EKBIS.CO, JAKARTA -- Bank Indonesia (BI) mencatat penyaluran kredit perbankan mengalami penurunan sebesar 5,73 persen pada April 2020. Padahal pada Maret 2020 masih berkisar 7,2 persen atau setara dengan Rp 5.703,4 triliun.
Gubernur BI Perry Warjiyo mengatakan pihaknya melakukan pelonggaran likuiditas (quantitative easing/QE) untuk mendorong program Pemulihan Ekonomi Nasional (PEN) dan program restrukturisasi kredit yang dilakukan oleh pemerintah dan Otoritas Jasa Keuangan (OJK).

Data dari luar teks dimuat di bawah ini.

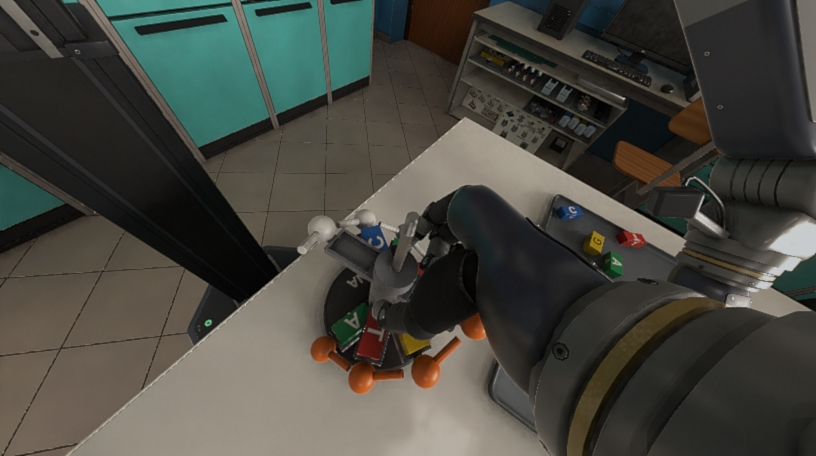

"Bank hati-hati menyalurkan kredit akibat wabah Covid-19. Ini tercermin pertumbuhan kredit April 2020 5,73 persen (yoy), ini lemah," ujarnya saat konferensi pers virtual, Kamis (18/6).
Meski penyaluran kredit mengalami penurunan, Perry justru mencatat kondisi rasio kecukupan modal perbankan atau capital adequacy ratio (CAR) yang cukup tinggi pada April 2020 sebesar 22,03 persen. Sedangkan Rasio kredit bermasalah (non-performing loan/NPL) tetap rendah sebesar 2,89 persen (bruto) dan sebesar 1,31 persen (netto).
Kemudian Dana Pihak Ketiga (DPK) lebih tinggi dari pertumbuhan kredit, 8,08 persen (yoy). Ke depan, Bank Indonesia menerapkan kebijakan makroprudensial yang akomodatif dalam menangani penyebaran dampak Covid-19.
Sedangkan suku bunga di luar perbankan, Perry menyebut suku bunga yield SBN 1 tahun, dalam periode yang sama turun 120 basis poin. "Jadi penurunan BI Rate telah menurunkan juga biaya APBN khususnya untuk tenor 1 tahun," ucapnya.
Menurutnya penurunan tenor-tenor yang lebih relatif lebih kecil, yang dipengaruhi preferensi pelaku pasar termasuk investor asing dan juga premi resiko.
"Jadi penurunan suku bunga kebijakan BI tidak hanya menurunkan suku bunga pasar uang, tidak hanya menurunkan suku bunga deposito, tidak hanya menurunkan suku bunga kredit, tapi juga menurunkan biaya APBN, dalam bentuk suku bunga APBN," jelasnya.